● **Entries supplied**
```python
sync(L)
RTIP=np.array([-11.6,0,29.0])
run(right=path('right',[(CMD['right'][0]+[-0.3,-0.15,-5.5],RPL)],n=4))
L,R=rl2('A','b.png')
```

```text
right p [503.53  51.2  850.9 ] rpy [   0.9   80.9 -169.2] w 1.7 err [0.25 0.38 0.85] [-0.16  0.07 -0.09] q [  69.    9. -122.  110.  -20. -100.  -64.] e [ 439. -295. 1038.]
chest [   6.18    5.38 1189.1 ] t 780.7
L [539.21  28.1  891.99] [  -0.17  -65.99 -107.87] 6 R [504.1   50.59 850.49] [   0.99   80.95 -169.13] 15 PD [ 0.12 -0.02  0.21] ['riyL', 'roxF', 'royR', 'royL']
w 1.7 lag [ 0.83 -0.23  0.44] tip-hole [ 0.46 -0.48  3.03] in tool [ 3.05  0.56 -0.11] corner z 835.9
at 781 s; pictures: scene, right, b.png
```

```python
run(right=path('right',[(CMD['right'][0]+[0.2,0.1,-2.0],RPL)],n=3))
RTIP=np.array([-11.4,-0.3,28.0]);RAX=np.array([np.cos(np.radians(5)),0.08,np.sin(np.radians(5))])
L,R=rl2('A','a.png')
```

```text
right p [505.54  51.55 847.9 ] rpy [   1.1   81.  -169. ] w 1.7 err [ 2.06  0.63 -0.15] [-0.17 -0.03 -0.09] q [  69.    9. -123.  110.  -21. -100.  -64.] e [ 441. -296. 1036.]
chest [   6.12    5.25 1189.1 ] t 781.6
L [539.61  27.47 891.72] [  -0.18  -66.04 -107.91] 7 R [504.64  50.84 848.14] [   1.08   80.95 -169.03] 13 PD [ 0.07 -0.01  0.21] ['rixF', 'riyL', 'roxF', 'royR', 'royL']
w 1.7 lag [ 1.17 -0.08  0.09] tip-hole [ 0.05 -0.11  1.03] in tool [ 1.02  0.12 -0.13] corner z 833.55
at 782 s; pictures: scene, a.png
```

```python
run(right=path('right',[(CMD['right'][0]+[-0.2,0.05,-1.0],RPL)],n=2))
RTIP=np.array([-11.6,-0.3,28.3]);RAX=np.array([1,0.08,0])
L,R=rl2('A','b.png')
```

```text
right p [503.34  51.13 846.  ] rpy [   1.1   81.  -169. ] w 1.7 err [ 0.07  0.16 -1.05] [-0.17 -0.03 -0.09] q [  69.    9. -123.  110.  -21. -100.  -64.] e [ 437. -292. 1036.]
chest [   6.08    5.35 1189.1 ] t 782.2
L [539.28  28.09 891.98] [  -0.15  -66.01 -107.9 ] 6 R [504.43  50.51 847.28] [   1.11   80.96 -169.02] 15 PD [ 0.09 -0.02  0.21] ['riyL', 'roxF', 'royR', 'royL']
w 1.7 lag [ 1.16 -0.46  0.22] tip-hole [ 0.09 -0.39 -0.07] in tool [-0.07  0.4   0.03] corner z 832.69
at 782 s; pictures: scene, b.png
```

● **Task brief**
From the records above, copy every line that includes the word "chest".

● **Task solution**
chest [   6.18    5.38 1189.1 ] t 780.7
chest [   6.12    5.25 1189.1 ] t 781.6
chest [   6.08    5.35 1189.1 ] t 782.2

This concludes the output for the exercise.